The kind where you wake up in the morning and feel like you never really went to bed.
It started out with me staying up far too late watching ice dancing on the Olympics. What can I say, I got sucked in and before I knew it, it was 11:15.
A short while later, Noah called out to let me know he had a bad dream.
Lately, they have been about zombies. That was the case last night, too. I reminded him that I certainly had never encountered a zombie, reassured him I had the security system on (which is, evidently, zombie-proof in Noah's mind) and that I thought we were pretty good for the night and tucked him back into bed.
And two hours later I was the one jolted awake by my own bad dream.
Brian teases me that I have three kinds of bad dreams. He only has one. His nightmares involve spiders. And result in him smacking me in the middle of the night in an effort to kill them. Love it.
Mine? Well the first is the one where I am back in high school or junior high. Self explanatory, right? Nightmare.
The second one is that we are back planning our wedding and things are going horribly wrong.
And the third is where Brian leaves me.
The last one is the one I had last night.
Now it makes sense that it would come up in my dreams now as we are in one of those waves of being surrounded by friends having marital issues. We're good at our house, no worries. But when you see so many around you going through it, it's hard not to have it at the back of your mind.
So between the "high drama" of ice dance, the fact that I ate a chunk of string cheese and 10 Ritz crackers for dinner, and that the last conversation of the night was with a friend where we reflected on some of the marriages splitting up around us, it makes sense.
But between Noah's bad dream and mine, it made me think about how bad dreams can be such a reflection of your own present view of the world. Your own fears.
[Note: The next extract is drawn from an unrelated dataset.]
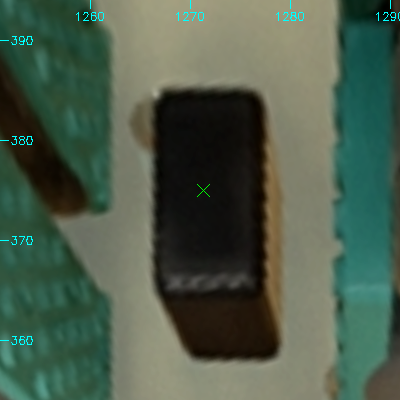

Whether you have even articulated them to yourself or not.
If you are six, you worry about zombies. If you are my age, you still have strange little areas of your mind that evidently house old stresses or internalize new ones.
We got through the night. Zombie and divorce-free.
When Eli got up, I asked him how his night was and if he had any dreams.
He nodded and whispered, "Elmo and Cookie."
Gotta think he had the best night of all of us.